In the latest salvo aimed at Modi, Banerjee accused the former of running a “fascist government” and drew parallels between her political fight against his right-wing Hindu nationalist Bharatiya Janata Party (BJP) and the late Mohandas Gandhi’s “Quit India” Movement against the imperialist British in the early 1940s.

During World War II, Gandhi launched the ‘Quit India’ movement and demanded an end to British rule in India. 

Addressing an election rally in West Bengal, Banerjee said that “Someone has to bell the cat. In 1942, the Quit India Movement was launched against the British, now we are fighting to oust a fascist Modi from power.”

“There is an emergency-like situation in the country. Nobody can speak out in public as they are scared of (Modi)… Stop this fascism and terror,” she added.

The Modi versus Mamata verbal duel has added spice and zing to the electoral battle on India’s massive political landscape.


‘The Bengal Tigress’ 

Banerjee is no stranger to controversy.

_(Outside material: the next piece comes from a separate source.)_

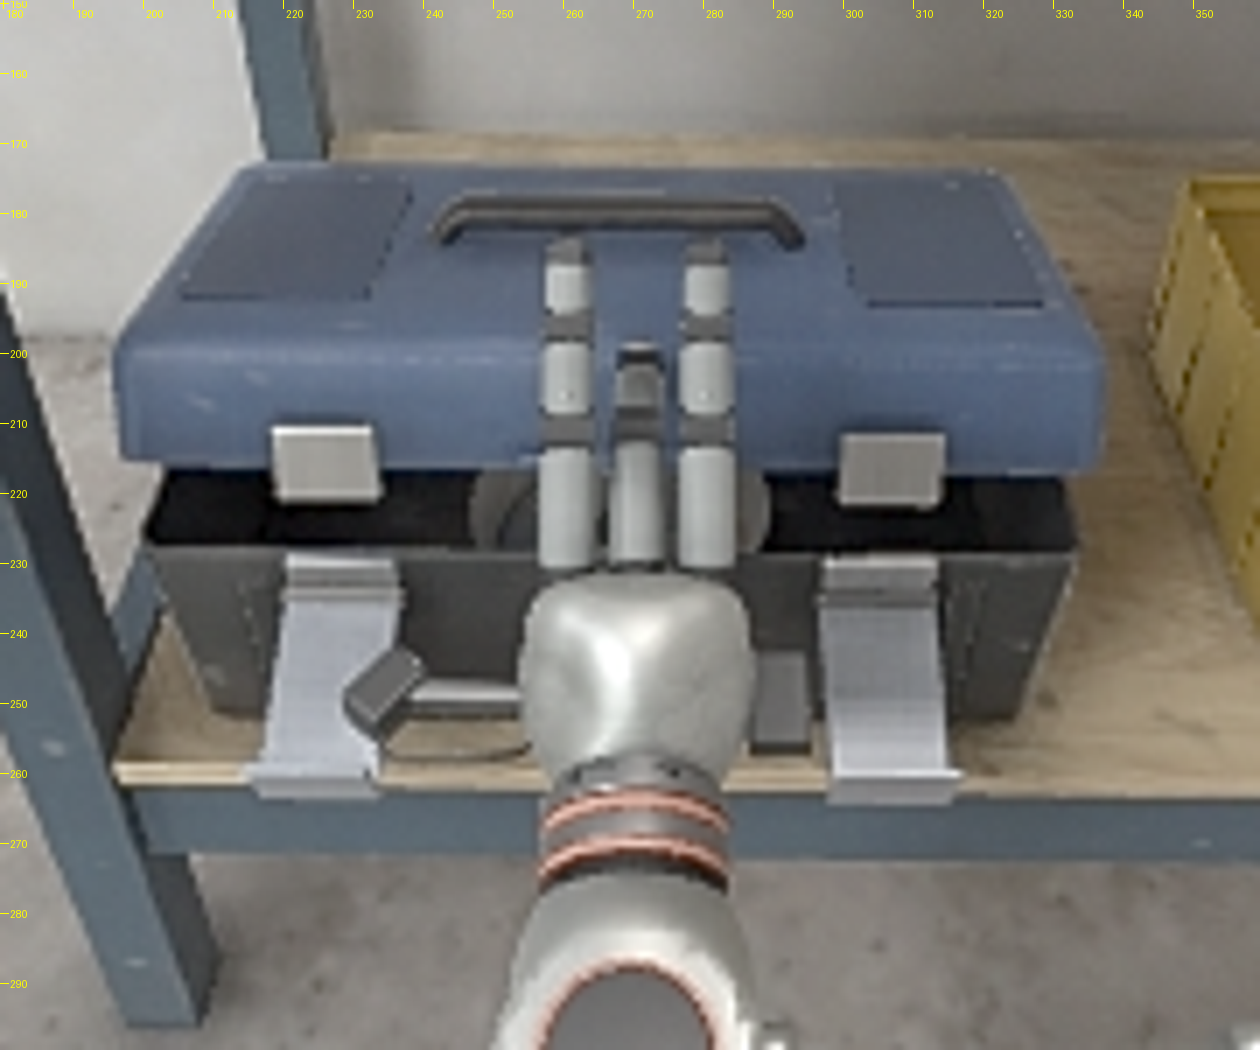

Previously, she has been vocal against the Communist Party of India (Marxist)-led Left Front, which ruled West Bengal for over three decades.

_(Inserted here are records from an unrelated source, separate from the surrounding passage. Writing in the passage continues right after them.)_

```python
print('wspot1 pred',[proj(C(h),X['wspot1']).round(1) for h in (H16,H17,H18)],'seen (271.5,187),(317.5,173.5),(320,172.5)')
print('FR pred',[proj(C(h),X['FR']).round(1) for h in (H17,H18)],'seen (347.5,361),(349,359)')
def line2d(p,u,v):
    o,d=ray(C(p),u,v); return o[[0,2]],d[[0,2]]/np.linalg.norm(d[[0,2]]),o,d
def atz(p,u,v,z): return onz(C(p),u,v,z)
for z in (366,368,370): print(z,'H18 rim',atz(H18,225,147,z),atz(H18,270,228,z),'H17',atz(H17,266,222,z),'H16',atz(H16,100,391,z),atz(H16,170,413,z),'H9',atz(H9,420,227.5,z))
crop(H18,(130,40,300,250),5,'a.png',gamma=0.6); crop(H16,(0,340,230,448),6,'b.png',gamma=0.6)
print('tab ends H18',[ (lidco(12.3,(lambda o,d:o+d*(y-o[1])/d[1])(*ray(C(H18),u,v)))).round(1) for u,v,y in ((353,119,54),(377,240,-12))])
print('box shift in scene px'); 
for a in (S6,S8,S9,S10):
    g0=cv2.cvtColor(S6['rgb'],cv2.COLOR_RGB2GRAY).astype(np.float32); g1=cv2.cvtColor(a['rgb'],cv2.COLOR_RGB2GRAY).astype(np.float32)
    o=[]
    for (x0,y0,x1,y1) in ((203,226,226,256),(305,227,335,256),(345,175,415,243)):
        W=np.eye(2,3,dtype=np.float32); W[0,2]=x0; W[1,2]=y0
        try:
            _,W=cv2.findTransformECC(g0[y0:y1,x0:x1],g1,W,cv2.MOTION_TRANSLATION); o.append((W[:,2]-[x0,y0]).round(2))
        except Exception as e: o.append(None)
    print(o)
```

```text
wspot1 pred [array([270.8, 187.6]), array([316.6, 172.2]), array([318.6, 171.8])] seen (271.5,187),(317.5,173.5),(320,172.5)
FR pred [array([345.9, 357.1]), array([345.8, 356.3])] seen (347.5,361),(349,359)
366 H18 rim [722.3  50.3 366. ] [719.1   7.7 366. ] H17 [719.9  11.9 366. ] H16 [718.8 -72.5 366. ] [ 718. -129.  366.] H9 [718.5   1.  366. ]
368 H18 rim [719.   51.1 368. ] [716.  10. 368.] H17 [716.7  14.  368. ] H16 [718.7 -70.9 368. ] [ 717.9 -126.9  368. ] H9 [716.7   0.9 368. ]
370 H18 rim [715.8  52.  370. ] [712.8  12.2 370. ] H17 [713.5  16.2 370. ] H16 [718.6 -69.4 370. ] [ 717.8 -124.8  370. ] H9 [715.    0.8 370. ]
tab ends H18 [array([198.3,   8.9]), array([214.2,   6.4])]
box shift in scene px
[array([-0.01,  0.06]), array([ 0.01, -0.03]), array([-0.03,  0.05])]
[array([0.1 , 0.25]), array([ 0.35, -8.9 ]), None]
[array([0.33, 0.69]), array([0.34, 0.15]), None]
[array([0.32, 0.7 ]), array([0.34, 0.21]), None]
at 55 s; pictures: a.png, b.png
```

In her new avatar, she has been extremely critical of Modi’s Hindu right-wing BJP and its majoritarian and exclusivist pro-Hindu agenda.

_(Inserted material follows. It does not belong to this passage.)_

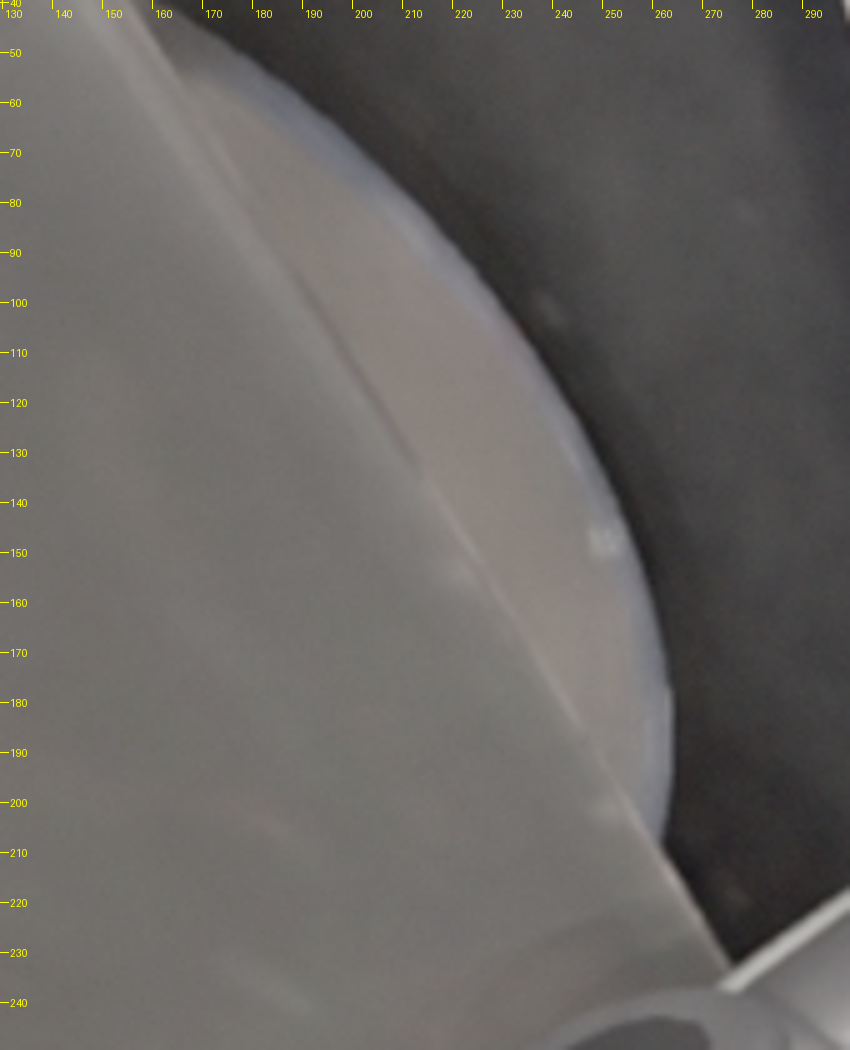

Her firebrand politics significantly altered West Bengal’s political landscape. Primarily, it was because of her connection with the grassroots that she succeeded in replacing the Left Front-led rule spanning over 34 years, from 1977 until 2011, in the state.

Banerjee’s political front, All India Trinamool Congress, was instrumental in defeating the CPI (M) in its bastion with her distinctive brand of politics.

As chief minister, she is the first woman in her state to hold the highest office. Her impact on Indian politics can be understood by a recent statement made by Chandrababu Naidu, another popular regional leader and chief minister of Andhra Pradesh state, who predicted that “under Mamata Banerjee’s leadership, the country will get a new PM.”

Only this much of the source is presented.